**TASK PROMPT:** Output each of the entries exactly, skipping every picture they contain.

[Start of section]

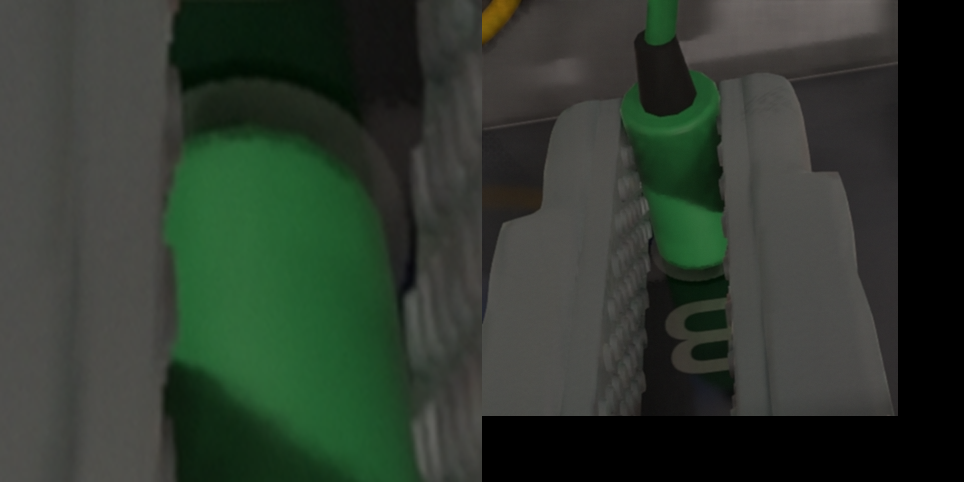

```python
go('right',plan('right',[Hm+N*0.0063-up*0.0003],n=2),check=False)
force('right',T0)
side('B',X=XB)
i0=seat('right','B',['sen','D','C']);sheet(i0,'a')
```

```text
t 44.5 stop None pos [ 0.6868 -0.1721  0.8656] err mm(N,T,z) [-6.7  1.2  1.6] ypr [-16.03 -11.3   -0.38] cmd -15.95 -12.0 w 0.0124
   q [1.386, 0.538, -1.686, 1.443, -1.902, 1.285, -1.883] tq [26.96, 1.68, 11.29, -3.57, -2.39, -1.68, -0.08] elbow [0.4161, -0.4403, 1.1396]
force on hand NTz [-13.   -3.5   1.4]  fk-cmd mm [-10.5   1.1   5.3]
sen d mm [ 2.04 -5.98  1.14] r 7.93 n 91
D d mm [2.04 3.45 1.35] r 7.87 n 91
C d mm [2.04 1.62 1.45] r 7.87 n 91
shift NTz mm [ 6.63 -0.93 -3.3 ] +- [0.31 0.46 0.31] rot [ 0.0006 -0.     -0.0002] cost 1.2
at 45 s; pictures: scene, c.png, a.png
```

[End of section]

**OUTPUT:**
```python
go('right',plan('right',[Hm+N*0.0063-up*0.0003],n=2),check=False)
force('right',T0)
side('B',X=XB)
i0=seat('right','B',['sen','D','C']);sheet(i0,'a')
```

```text
t 44.5 stop None pos [ 0.6868 -0.1721  0.8656] err mm(N,T,z) [-6.7  1.2  1.6] ypr [-16.03 -11.3   -0.38] cmd -15.95 -12.0 w 0.0124
   q [1.386, 0.538, -1.686, 1.443, -1.902, 1.285, -1.883] tq [26.96, 1.68, 11.29, -3.57, -2.39, -1.68, -0.08] elbow [0.4161, -0.4403, 1.1396]
force on hand NTz [-13.   -3.5   1.4]  fk-cmd mm [-10.5   1.1   5.3]
sen d mm [ 2.04 -5.98  1.14] r 7.93 n 91
D d mm [2.04 3.45 1.35] r 7.87 n 91
C d mm [2.04 1.62 1.45] r 7.87 n 91
shift NTz mm [ 6.63 -0.93 -3.3 ] +- [0.31 0.46 0.31] rot [ 0.0006 -0.     -0.0002] cost 1.2
at 45 s; pictures: scene, c.png, a.png
```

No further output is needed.